I believe the Russell Group of top 20 universities takes in about 75,000 undergraduates each year, and there are about 4,000 secondary schools and sixth form colleges in the UK.
Assuming that intelligence and aptitude are evenly spread in society, i.e. the youth of Cardiff are no thicker than those of Chelsea, it would not be unreasonable to simply allocate these places proportionately by school.
I don’t know how many of the 75,000 places go to international students, but let’s assume 35,000 for argument’s sake and simple maths. This means each school/college would have 10 places to allocate each year to its best-performing upper-sixth pupils. (I appreciate that this doesn’t allow for the intricacies of course choice, but the general principle is sound).
This approach would be both meritocratic and progressive. It would, at a stroke, remove the inbuilt bias towards public schools, and might even lead to a healthier approach to local schools by the sharp-elbowed middle class.
I’m gobsmacked that Les Ebdon is going to get paid to come up with something less effective.
Hmm, I am not convinced by this argument…
As you know I am a Ruskin man and as my diploma course was coming to an end at Oxford I cast around for another berth. I applied for two degree courses at Manchester and one at Durham. They all interviewed me and all offered me a place. University College, Durham, even went so far as to offer to throw in a Middle Common Room set of rooms and give me MCR dining rights if I went there. In the end I went to Manchester, but that is not the point. University College made it plain that they were almost entirely public school intake and by taking a bloke who had left school at 15 and lived in a council house it did wonders for their reputation. I do not believe the position is any different today. Any working class person who can pass the exams will walk into an elite institution – we do not have to accept places at crappy polys along with the lumpen lower middle class.
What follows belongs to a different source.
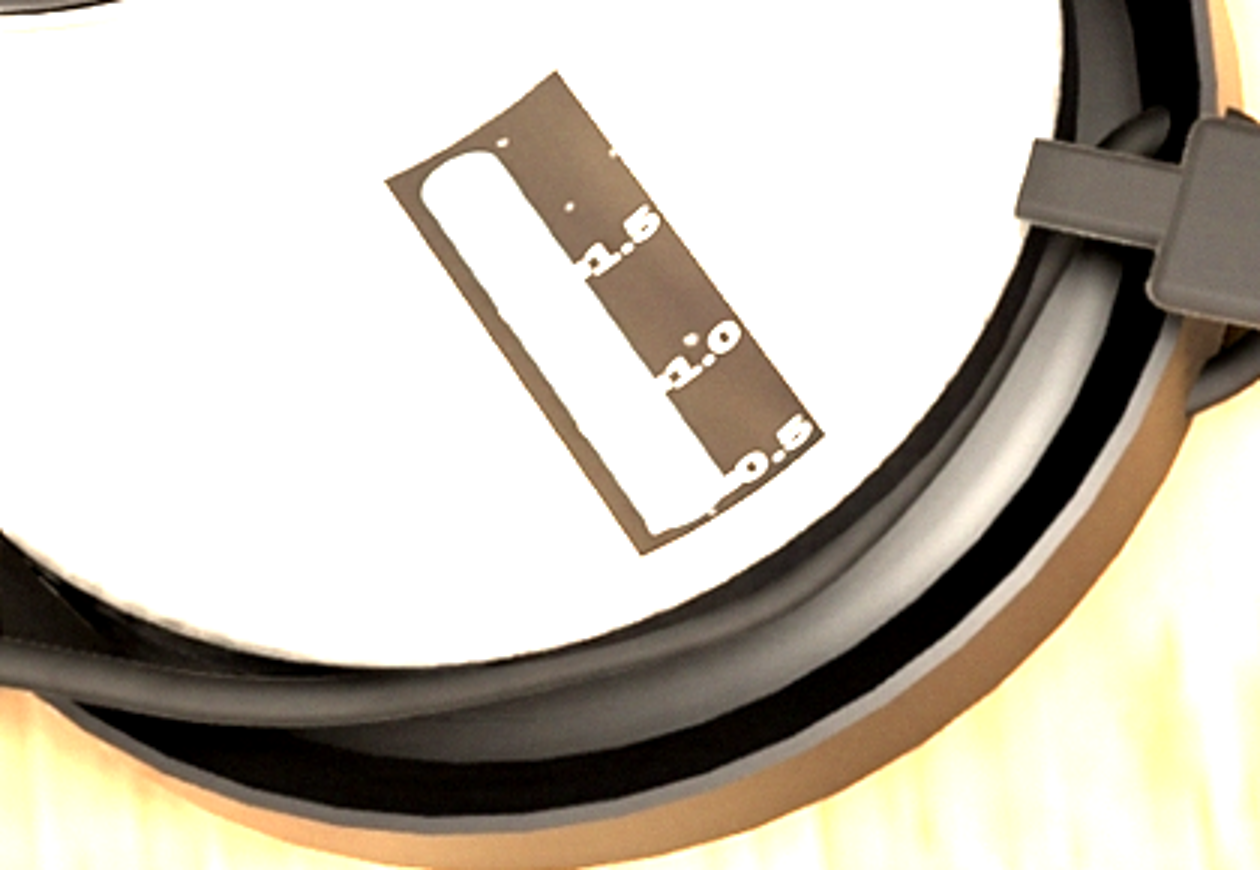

Secondly we get a grant! We just do! It is not as tasty as it was in my day, but we still get a grant and a loan to pay our fees. Clearly the Labour Movement should be agitating for the abolition of fees for our people, but that is a pipe dream. Nevertheless, all working class people get a grant of about £3,250 a year, and access to loans, which is better than nothing.
A lot of people do not have this information and believe that decent universities are now out of their reach when clearly that is not the case. The left should be making all that plain.
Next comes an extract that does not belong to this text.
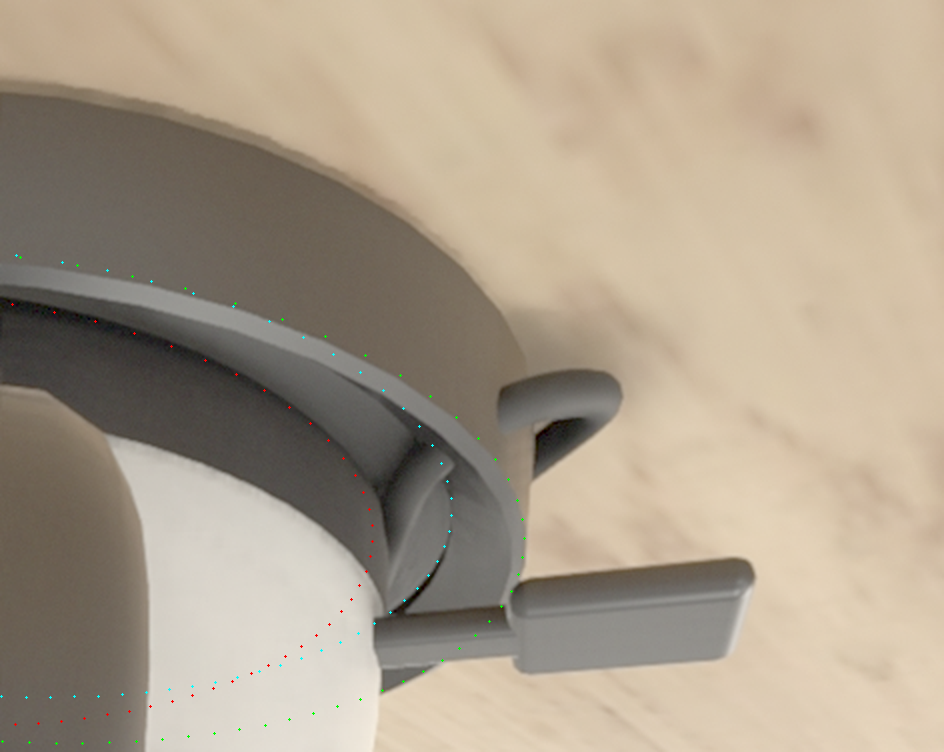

“Any working class person who can pass the exams will walk into an elite institution”
Any comp-educated person, in fact.
There were four very bright kids in one year at the state primary where I was a governor. They all ended up getting four As at A-level, and three of them are in Oxbridge. The only one who didn’t make it was the one whose parents bust themselves to send him private for the two A-level years !
I don’t understand what is being said here. All my children went to university on the basis of the grades they got at A-level.
No doubt Oxbridge entrance requires more than good grades, and no doubt getting good grades is more difficult if you go to a basic comprehensive school rather than a school which aims at university entrance for its students.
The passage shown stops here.